Richard A. IIey and Mervyn K. Lewis

As the US current account deficit has expanded to a record level of $811 billion in 2006, debate about the deficit’s causes and consequences has also grown. Is the deficit a product of American profligacy or a ‘glut of savings’ in the rest of the world? Is it a serious problem or essentially benign? Untangling the US Deficit charts a course between the competing explanations in a systematic and rigorous approach, incorporating the latest academic research and market data. Particular attention is given to the China–United States trade imbalance and to the special role of the US dollar and US capital markets in global finance.
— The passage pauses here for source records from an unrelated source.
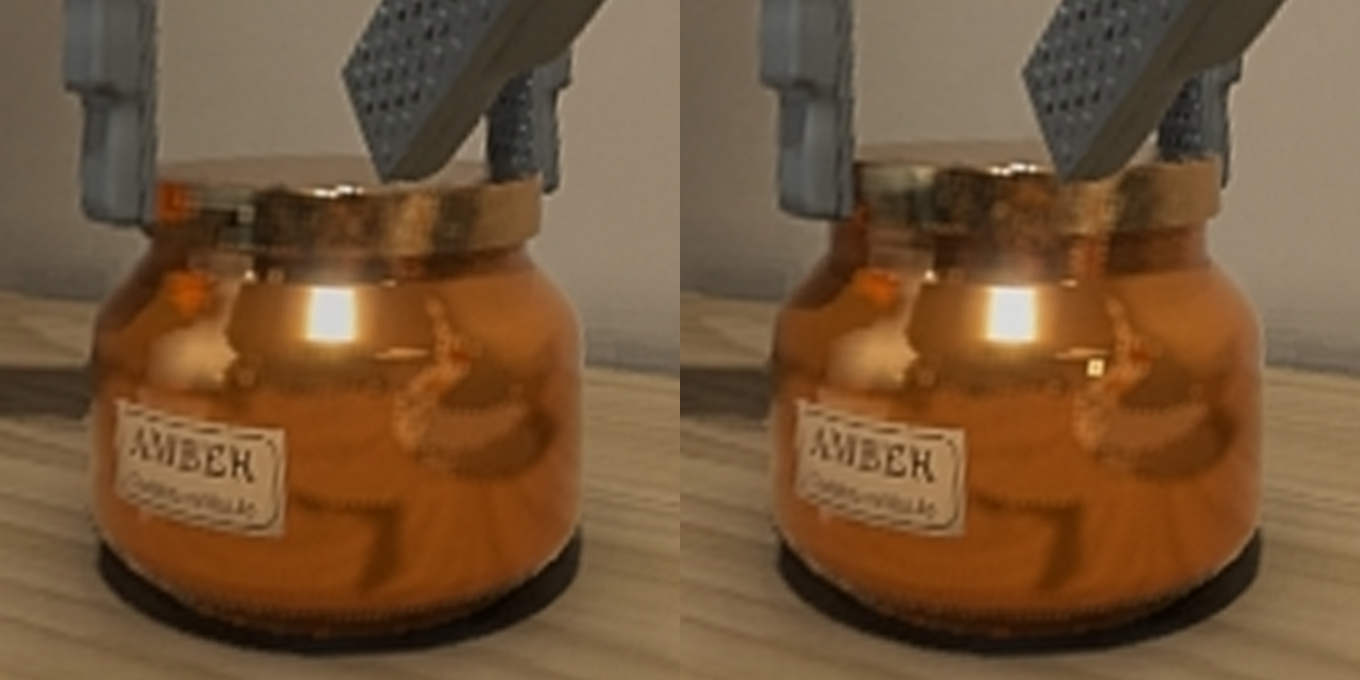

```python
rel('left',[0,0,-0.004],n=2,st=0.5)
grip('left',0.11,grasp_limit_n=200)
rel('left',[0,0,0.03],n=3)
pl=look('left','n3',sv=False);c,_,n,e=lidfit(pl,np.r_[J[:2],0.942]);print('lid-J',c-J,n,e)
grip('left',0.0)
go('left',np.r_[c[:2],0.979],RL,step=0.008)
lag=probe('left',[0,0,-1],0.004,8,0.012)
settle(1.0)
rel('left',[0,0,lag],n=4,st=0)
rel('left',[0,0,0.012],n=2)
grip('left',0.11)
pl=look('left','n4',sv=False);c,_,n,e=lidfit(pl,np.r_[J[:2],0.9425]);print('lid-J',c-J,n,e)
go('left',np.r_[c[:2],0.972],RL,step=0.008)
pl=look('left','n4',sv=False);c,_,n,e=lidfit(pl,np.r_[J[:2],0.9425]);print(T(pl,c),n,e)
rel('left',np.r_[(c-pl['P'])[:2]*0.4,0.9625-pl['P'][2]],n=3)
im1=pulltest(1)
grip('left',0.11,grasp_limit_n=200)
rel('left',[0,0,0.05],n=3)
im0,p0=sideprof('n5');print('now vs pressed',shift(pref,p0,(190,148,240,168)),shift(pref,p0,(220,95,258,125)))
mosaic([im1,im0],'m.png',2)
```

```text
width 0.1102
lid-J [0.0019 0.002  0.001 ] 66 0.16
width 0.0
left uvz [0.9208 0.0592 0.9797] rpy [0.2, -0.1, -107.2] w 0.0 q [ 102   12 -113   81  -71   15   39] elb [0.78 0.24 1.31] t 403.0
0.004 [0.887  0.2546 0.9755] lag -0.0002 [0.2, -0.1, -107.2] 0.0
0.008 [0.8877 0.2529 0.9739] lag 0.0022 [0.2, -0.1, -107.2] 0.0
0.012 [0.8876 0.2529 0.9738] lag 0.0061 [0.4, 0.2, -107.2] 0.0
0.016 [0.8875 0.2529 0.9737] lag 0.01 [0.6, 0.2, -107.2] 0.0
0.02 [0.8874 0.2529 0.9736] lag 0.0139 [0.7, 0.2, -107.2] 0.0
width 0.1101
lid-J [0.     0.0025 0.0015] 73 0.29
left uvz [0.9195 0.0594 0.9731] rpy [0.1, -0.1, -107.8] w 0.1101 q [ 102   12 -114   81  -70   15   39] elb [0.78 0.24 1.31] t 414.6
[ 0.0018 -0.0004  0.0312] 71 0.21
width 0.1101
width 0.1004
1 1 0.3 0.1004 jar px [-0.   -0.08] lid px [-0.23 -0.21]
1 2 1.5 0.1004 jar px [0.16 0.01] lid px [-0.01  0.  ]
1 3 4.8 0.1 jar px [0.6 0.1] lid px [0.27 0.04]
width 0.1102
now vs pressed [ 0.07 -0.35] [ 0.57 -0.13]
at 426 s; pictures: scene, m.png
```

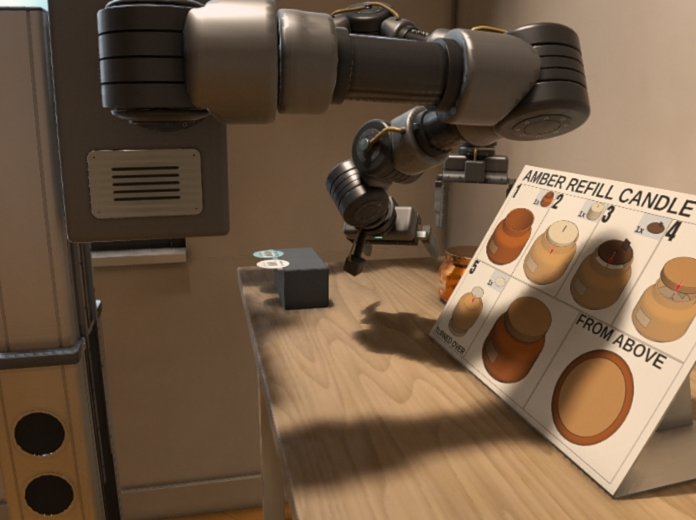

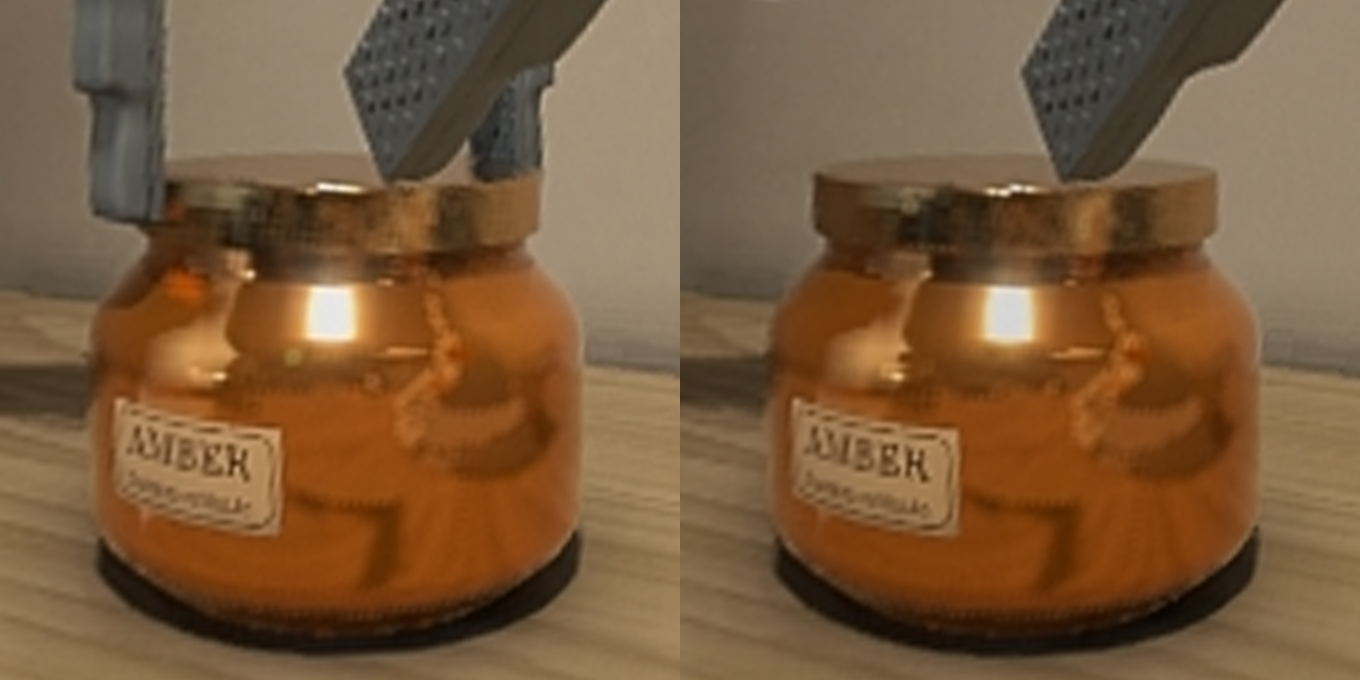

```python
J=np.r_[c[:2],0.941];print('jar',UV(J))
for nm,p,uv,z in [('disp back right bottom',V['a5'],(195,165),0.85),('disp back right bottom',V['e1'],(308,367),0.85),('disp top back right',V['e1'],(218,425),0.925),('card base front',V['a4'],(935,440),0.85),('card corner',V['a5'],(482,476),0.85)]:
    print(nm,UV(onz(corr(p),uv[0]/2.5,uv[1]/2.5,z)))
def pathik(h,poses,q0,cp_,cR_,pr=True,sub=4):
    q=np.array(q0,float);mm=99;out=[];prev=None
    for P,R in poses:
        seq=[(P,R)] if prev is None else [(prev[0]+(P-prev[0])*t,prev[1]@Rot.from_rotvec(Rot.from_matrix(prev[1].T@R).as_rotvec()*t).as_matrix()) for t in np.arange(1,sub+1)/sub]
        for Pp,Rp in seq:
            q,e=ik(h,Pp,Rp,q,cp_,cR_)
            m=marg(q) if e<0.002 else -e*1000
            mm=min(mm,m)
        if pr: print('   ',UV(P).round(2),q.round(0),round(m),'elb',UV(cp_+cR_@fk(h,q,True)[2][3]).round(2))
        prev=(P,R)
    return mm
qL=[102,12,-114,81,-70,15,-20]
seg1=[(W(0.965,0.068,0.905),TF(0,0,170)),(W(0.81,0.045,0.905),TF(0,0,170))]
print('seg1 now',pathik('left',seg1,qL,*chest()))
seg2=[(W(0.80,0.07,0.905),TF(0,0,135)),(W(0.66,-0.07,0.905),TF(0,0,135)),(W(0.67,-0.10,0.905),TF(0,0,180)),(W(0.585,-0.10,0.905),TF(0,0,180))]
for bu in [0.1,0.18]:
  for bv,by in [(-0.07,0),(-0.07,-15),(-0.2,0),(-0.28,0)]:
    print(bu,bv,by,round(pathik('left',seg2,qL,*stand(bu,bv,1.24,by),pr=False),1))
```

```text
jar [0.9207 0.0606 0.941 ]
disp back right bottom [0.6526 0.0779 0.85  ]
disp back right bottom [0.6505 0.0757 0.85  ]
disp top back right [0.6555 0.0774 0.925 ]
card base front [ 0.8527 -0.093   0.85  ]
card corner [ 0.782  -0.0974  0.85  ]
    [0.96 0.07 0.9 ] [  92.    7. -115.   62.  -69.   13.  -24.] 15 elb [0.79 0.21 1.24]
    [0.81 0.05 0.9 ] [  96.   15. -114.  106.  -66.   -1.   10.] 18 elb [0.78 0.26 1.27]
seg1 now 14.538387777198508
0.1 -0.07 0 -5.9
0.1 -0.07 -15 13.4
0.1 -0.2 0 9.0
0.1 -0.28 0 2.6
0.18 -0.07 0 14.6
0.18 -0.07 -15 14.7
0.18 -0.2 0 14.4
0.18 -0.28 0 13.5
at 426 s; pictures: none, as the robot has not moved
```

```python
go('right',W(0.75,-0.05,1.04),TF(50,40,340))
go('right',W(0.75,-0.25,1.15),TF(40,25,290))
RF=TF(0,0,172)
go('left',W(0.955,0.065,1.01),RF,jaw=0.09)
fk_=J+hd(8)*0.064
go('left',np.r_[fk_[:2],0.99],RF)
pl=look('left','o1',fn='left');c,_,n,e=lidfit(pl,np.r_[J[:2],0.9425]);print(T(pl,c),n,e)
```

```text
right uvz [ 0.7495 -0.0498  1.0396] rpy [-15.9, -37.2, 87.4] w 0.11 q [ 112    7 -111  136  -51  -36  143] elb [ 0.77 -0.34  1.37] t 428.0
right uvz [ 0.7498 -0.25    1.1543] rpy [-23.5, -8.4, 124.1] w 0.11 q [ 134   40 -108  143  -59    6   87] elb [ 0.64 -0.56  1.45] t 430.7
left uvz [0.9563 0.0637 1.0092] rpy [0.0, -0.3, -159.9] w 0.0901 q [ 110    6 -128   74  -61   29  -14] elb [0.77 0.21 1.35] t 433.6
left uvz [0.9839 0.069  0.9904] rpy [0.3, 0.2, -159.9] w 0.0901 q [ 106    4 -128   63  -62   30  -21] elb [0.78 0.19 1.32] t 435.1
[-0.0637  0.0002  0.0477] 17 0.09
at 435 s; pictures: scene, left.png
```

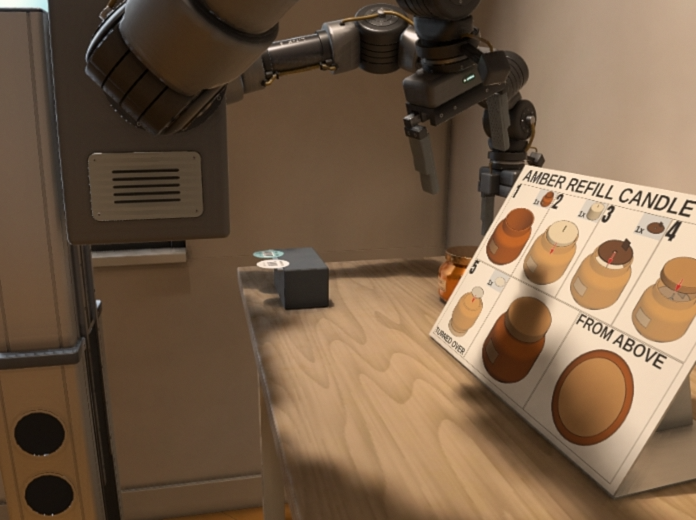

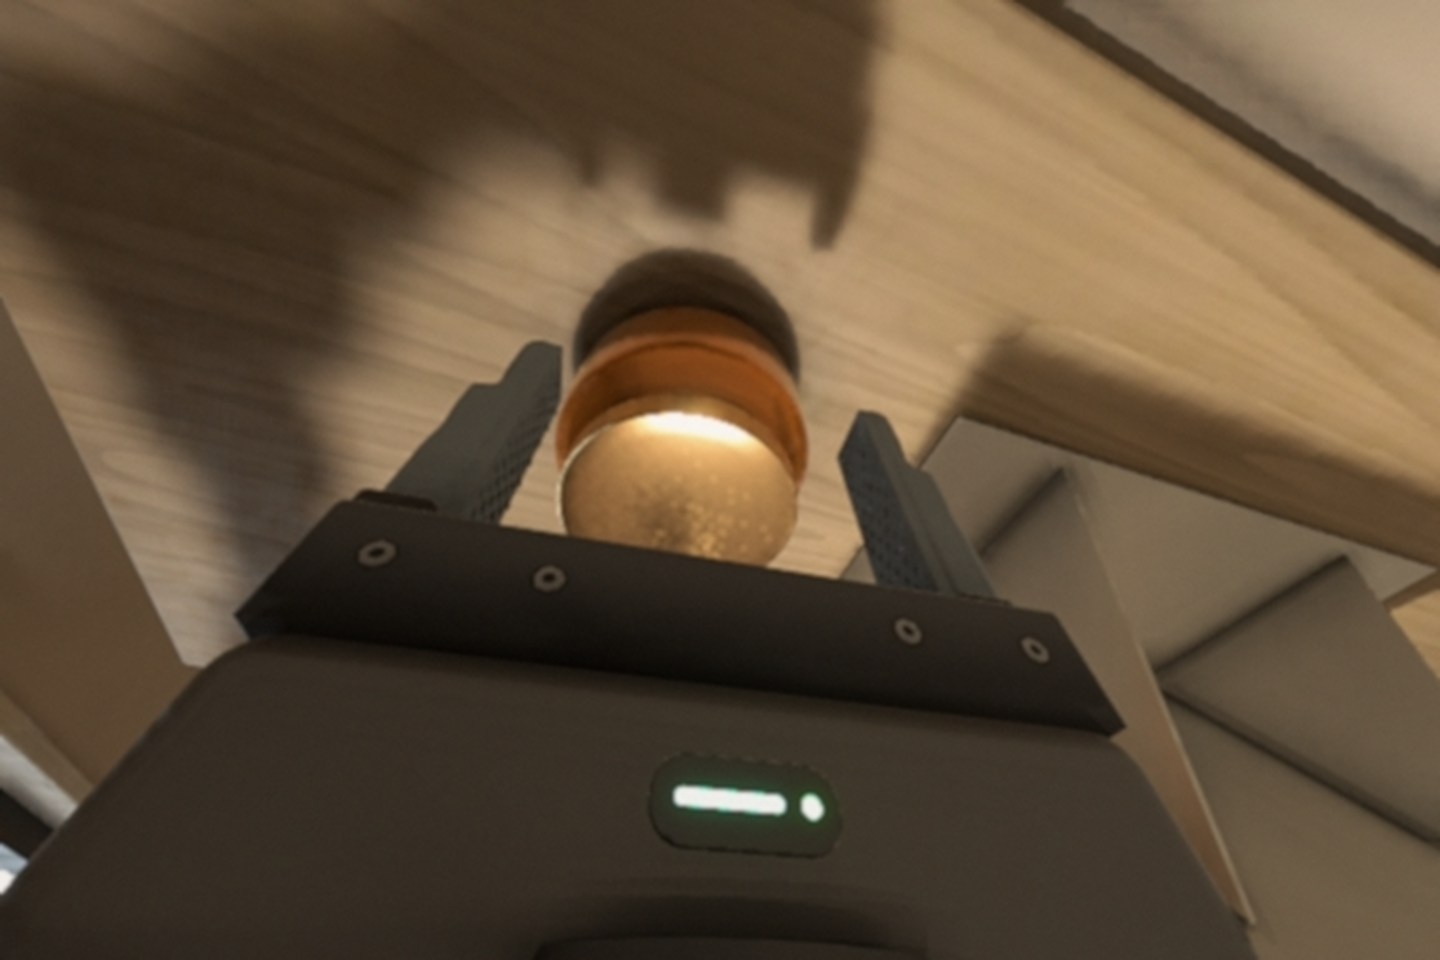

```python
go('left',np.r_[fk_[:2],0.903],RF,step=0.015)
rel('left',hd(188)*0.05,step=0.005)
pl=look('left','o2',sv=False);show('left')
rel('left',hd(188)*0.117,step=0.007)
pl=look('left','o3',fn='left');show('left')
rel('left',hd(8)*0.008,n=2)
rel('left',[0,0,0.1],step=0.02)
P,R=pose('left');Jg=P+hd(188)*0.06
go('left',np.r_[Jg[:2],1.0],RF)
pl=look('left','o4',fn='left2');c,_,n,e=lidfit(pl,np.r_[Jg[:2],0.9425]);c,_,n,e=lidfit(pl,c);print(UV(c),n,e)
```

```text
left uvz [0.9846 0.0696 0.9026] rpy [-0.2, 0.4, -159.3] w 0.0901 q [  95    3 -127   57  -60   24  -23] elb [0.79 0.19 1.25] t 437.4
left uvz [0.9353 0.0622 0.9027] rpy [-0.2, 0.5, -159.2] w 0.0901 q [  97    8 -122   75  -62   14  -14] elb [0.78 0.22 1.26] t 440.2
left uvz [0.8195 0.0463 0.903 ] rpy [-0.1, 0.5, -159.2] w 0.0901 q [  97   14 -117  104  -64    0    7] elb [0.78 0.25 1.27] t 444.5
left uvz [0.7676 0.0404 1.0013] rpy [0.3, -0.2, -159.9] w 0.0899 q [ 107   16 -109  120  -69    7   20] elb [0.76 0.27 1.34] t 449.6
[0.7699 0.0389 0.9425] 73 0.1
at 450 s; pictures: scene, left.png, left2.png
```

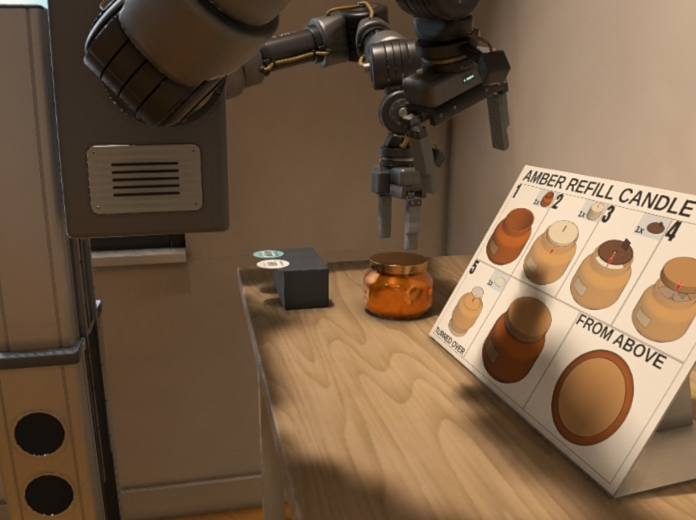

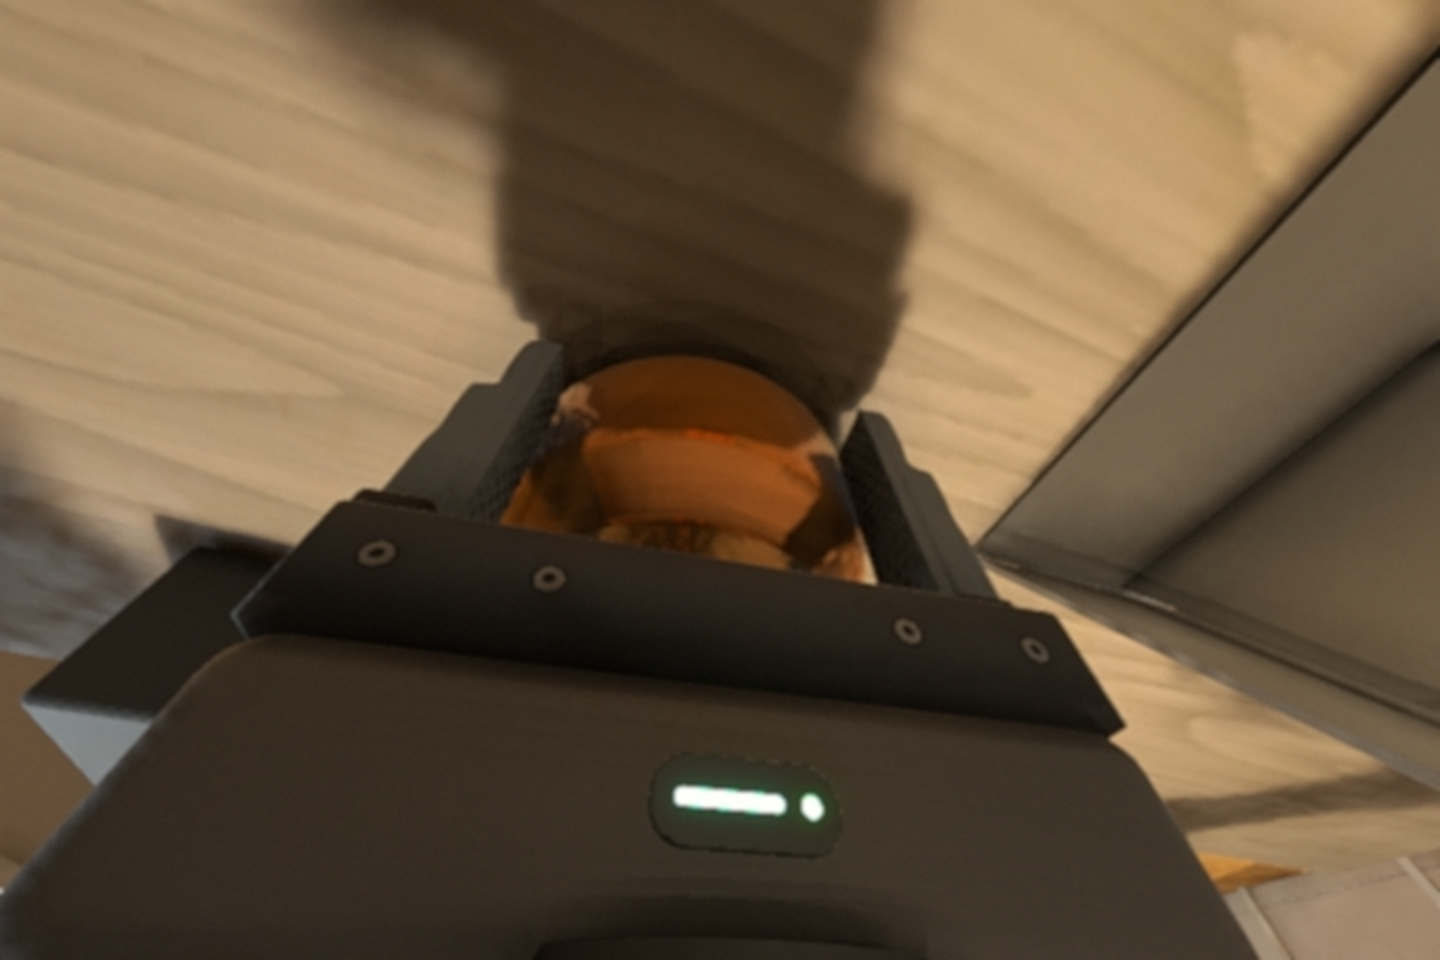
Chapter 2: The Trade Perspective

Richard A. IIey and Mervyn K. Lewis

Subjects: economics and finance, financial economics and regulation, money and banking


TWO APPROACHES This chapter and the next examine the causes of the US current account deficit (or, if preferred, the US capital account surplus). There is no shortage of hypotheses put forward to account for this phenomenon which, from the perspective of the United States at $811 billion in 2006, is at an historically unprecedented high and, from the viewpoint of the international economy, absorbs perhaps as much as four-fifths of cross-border world savings flows. Our analysis seeks to untangle the various explanations that have been offered and analyse them in a systematic manner. As noted in the previous chapter, there are two broad ways to approach a country’s current account position. One is in terms of the imports and exports of goods and services (along with other current transfers and income flows) and the associated financing implications in terms of capital flows. The other starts with the national income and production accounts to show how an imbalance between total domestic demand for goods and services and domestic production or, equivalently, between domestic investment and domestic savings, gives rise to net imports or net exports of goods and services to fill the gap. The first tends to look more narrowly, although not exclusively, upon trade flows and the financial aspects of capital inflows and outflows, whereas the second introduces a wider range of factors both within and across countries. The trade flow perspective is the topic of this chapter. Chapter 3 considers the national income...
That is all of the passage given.